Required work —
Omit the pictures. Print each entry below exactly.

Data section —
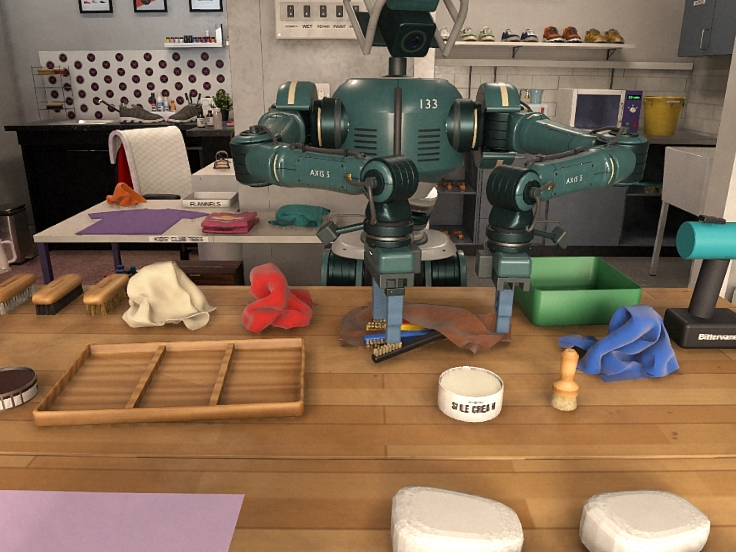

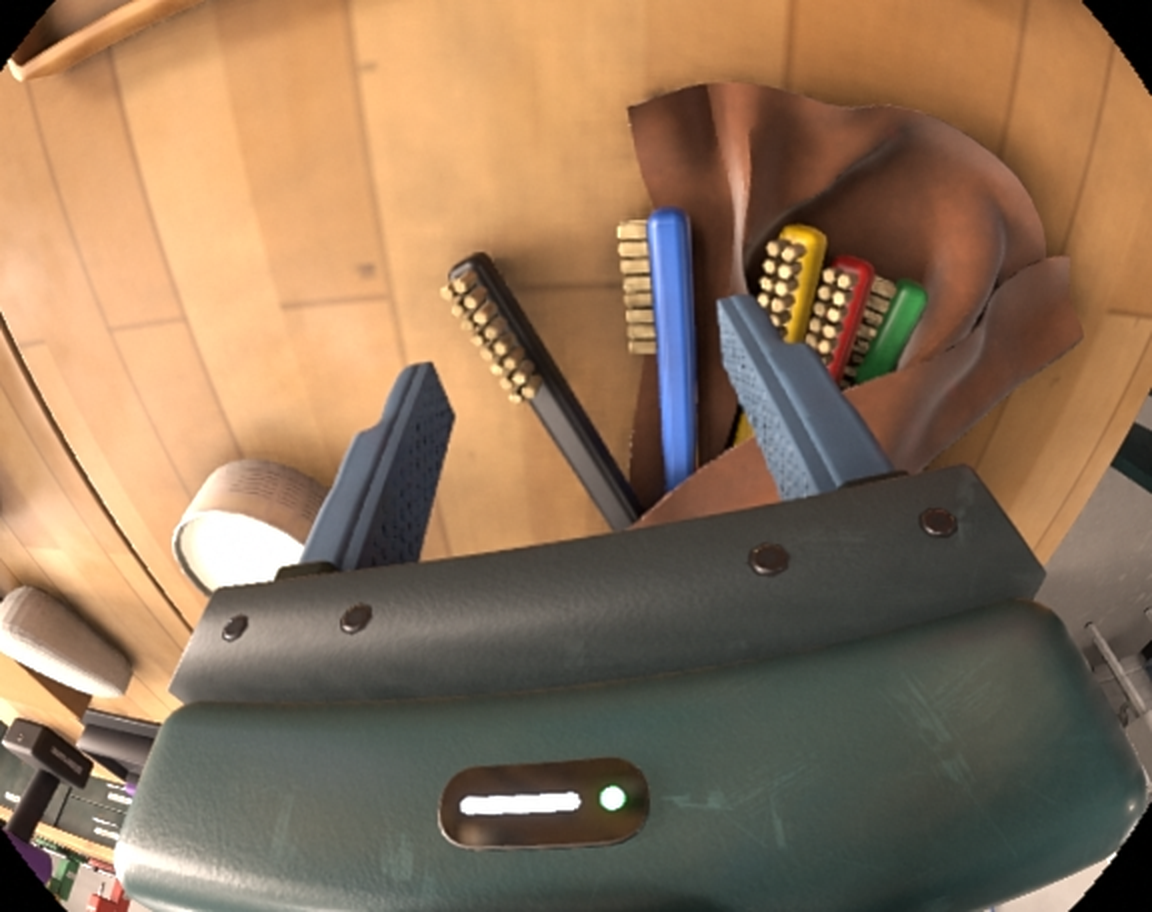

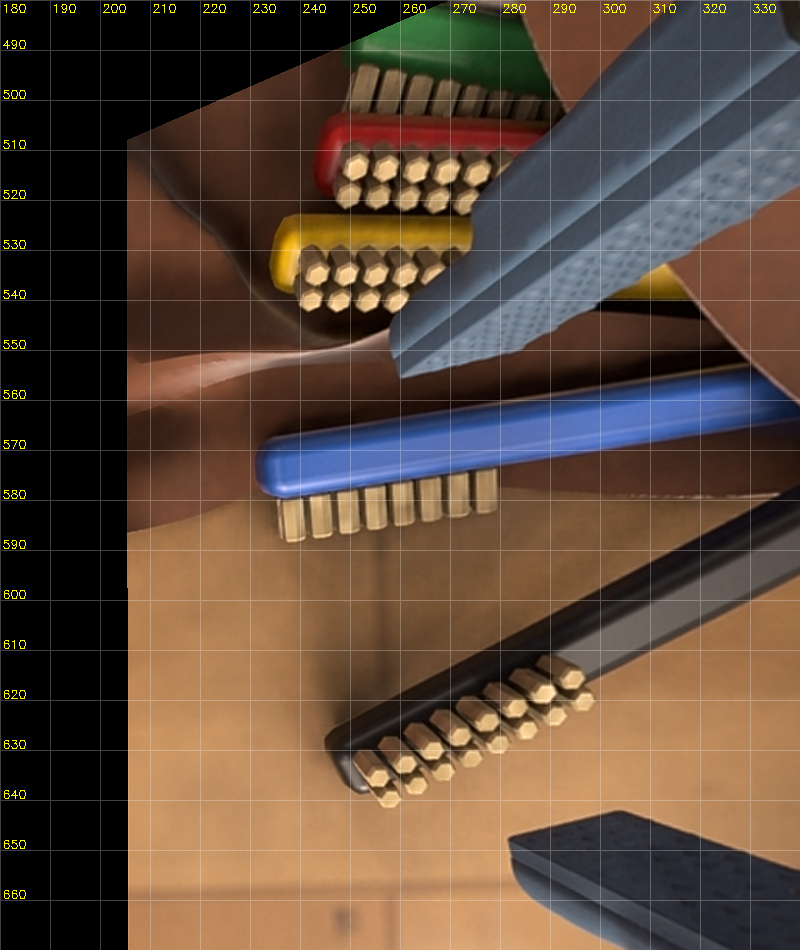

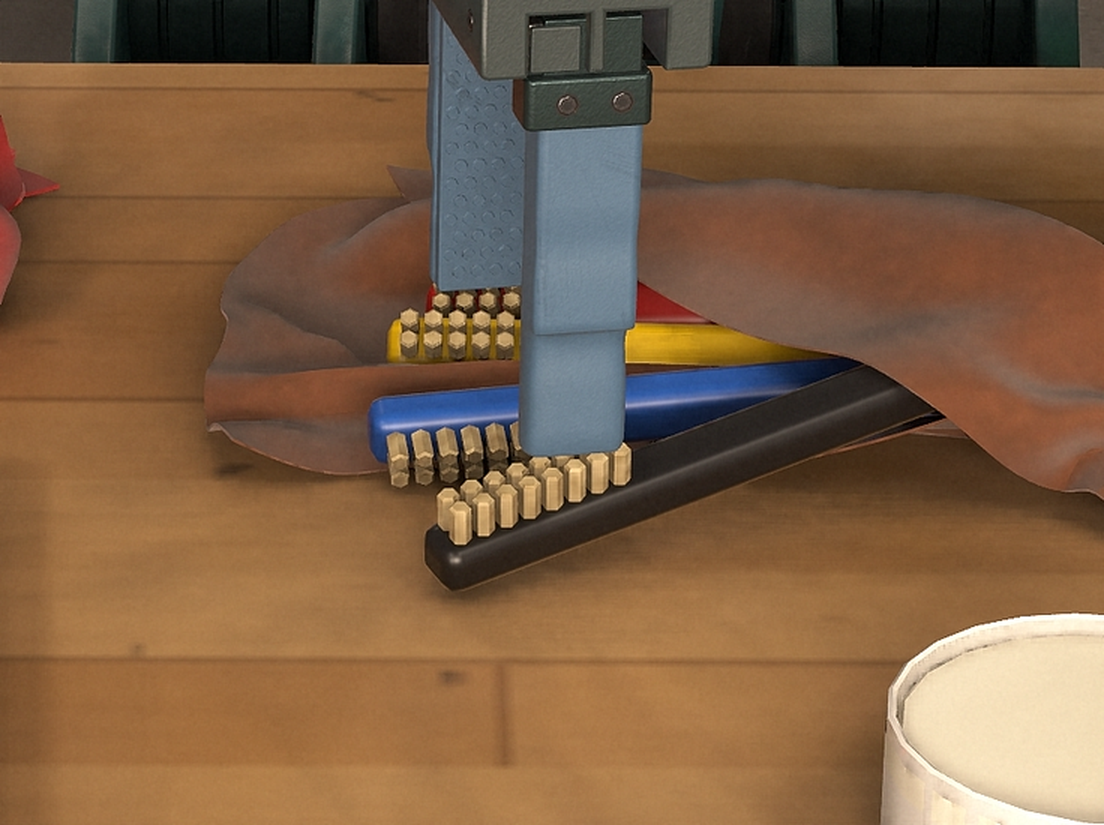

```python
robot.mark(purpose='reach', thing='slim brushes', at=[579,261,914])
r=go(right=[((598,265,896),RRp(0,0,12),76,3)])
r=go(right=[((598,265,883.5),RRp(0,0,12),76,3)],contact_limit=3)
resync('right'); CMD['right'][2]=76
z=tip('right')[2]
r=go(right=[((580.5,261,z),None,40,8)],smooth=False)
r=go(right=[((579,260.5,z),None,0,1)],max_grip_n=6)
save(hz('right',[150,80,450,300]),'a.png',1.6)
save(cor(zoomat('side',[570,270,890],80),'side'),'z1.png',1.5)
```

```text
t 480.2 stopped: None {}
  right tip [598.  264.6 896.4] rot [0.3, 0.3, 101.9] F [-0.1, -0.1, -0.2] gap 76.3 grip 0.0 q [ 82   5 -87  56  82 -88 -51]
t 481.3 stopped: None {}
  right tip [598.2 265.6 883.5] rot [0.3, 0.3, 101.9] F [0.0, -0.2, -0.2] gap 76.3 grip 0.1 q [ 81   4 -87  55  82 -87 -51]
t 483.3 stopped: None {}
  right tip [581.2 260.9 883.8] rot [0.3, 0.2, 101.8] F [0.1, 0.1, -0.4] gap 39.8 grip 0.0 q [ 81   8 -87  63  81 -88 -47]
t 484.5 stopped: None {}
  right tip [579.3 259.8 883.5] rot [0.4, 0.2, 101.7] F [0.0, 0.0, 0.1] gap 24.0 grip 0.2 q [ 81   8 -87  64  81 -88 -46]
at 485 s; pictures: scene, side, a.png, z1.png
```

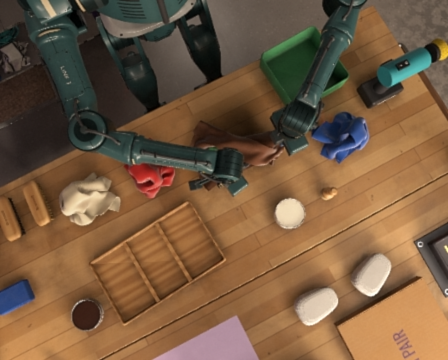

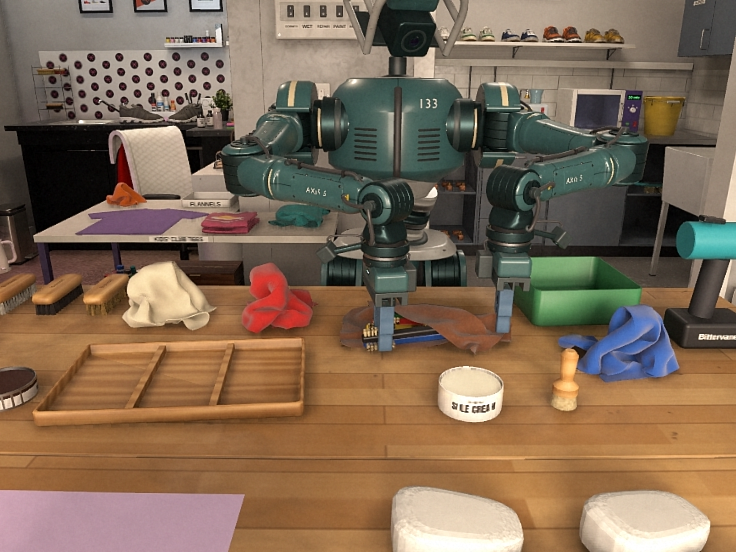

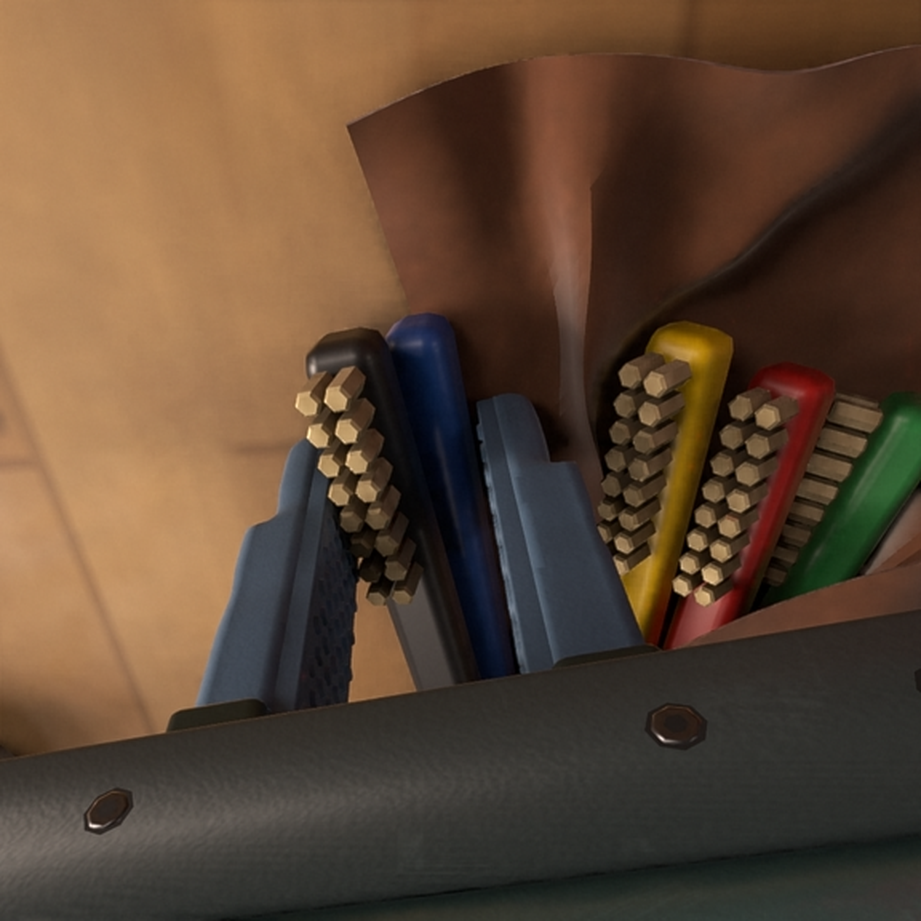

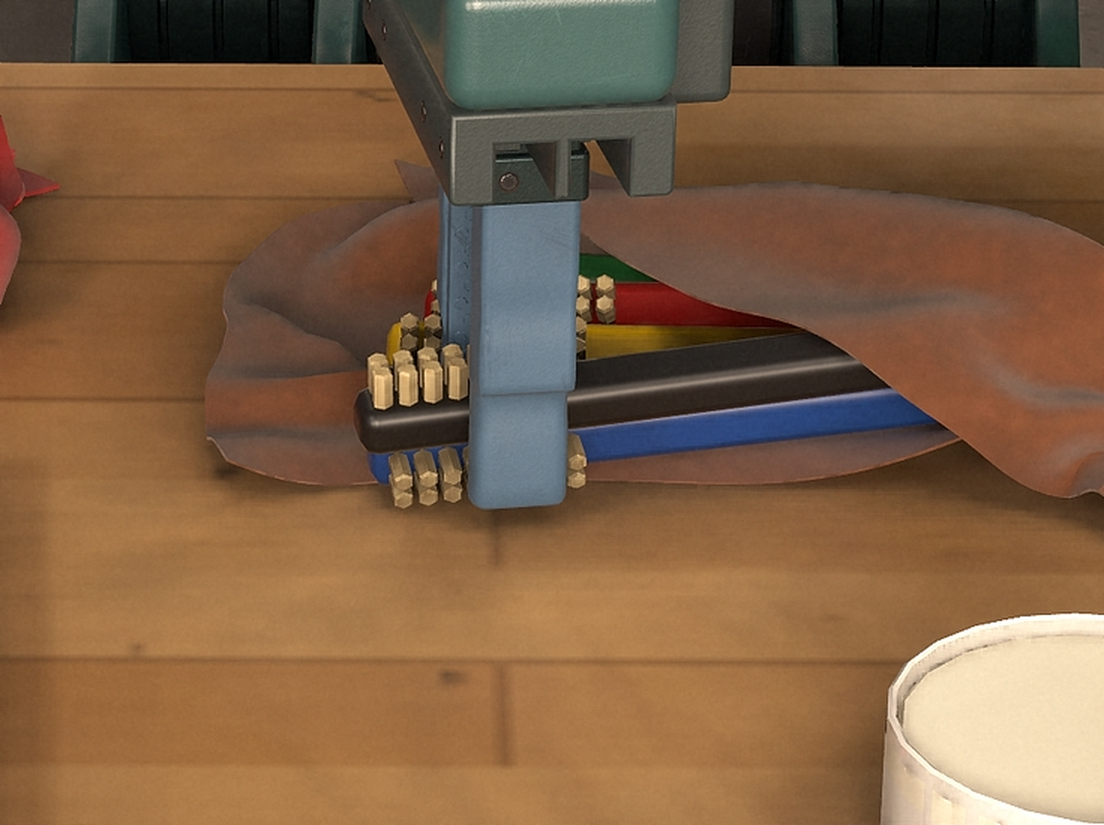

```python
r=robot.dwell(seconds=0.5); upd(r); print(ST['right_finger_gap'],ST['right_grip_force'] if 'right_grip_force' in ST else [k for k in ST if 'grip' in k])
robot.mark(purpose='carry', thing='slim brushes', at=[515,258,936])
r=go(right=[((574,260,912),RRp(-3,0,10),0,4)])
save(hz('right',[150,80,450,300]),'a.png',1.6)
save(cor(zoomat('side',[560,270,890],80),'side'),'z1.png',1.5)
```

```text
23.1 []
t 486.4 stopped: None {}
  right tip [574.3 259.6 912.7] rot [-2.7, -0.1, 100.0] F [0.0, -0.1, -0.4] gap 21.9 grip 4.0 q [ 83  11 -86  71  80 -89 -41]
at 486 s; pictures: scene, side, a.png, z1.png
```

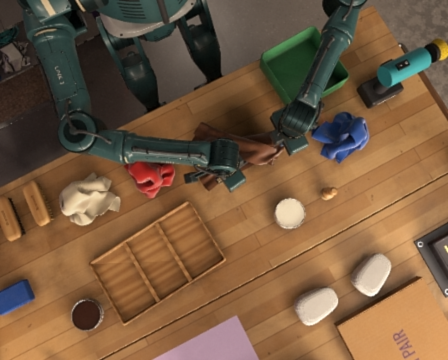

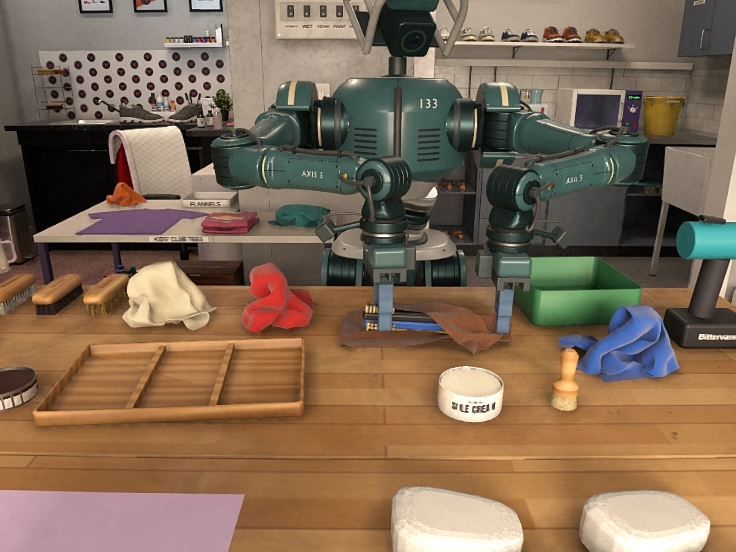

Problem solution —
```python
robot.mark(purpose='reach', thing='slim brushes', at=[579,261,914])
r=go(right=[((598,265,896),RRp(0,0,12),76,3)])
r=go(right=[((598,265,883.5),RRp(0,0,12),76,3)],contact_limit=3)
resync('right'); CMD['right'][2]=76
z=tip('right')[2]
r=go(right=[((580.5,261,z),None,40,8)],smooth=False)
r=go(right=[((579,260.5,z),None,0,1)],max_grip_n=6)
save(hz('right',[150,80,450,300]),'a.png',1.6)
save(cor(zoomat('side',[570,270,890],80),'side'),'z1.png',1.5)
```

```text
t 480.2 stopped: None {}
  right tip [598.  264.6 896.4] rot [0.3, 0.3, 101.9] F [-0.1, -0.1, -0.2] gap 76.3 grip 0.0 q [ 82   5 -87  56  82 -88 -51]
t 481.3 stopped: None {}
  right tip [598.2 265.6 883.5] rot [0.3, 0.3, 101.9] F [0.0, -0.2, -0.2] gap 76.3 grip 0.1 q [ 81   4 -87  55  82 -87 -51]
t 483.3 stopped: None {}
  right tip [581.2 260.9 883.8] rot [0.3, 0.2, 101.8] F [0.1, 0.1, -0.4] gap 39.8 grip 0.0 q [ 81   8 -87  63  81 -88 -47]
t 484.5 stopped: None {}
  right tip [579.3 259.8 883.5] rot [0.4, 0.2, 101.7] F [0.0, 0.0, 0.1] gap 24.0 grip 0.2 q [ 81   8 -87  64  81 -88 -46]
at 485 s; pictures: scene, side, a.png, z1.png
```





```python
r=robot.dwell(seconds=0.5); upd(r); print(ST['right_finger_gap'],ST['right_grip_force'] if 'right_grip_force' in ST else [k for k in ST if 'grip' in k])
robot.mark(purpose='carry', thing='slim brushes', at=[515,258,936])
r=go(right=[((574,260,912),RRp(-3,0,10),0,4)])
save(hz('right',[150,80,450,300]),'a.png',1.6)
save(cor(zoomat('side',[560,270,890],80),'side'),'z1.png',1.5)
```

```text
23.1 []
t 486.4 stopped: None {}
  right tip [574.3 259.6 912.7] rot [-2.7, -0.1, 100.0] F [0.0, -0.1, -0.4] gap 21.9 grip 4.0 q [ 83  11 -86  71  80 -89 -41]
at 486 s; pictures: scene, side, a.png, z1.png
```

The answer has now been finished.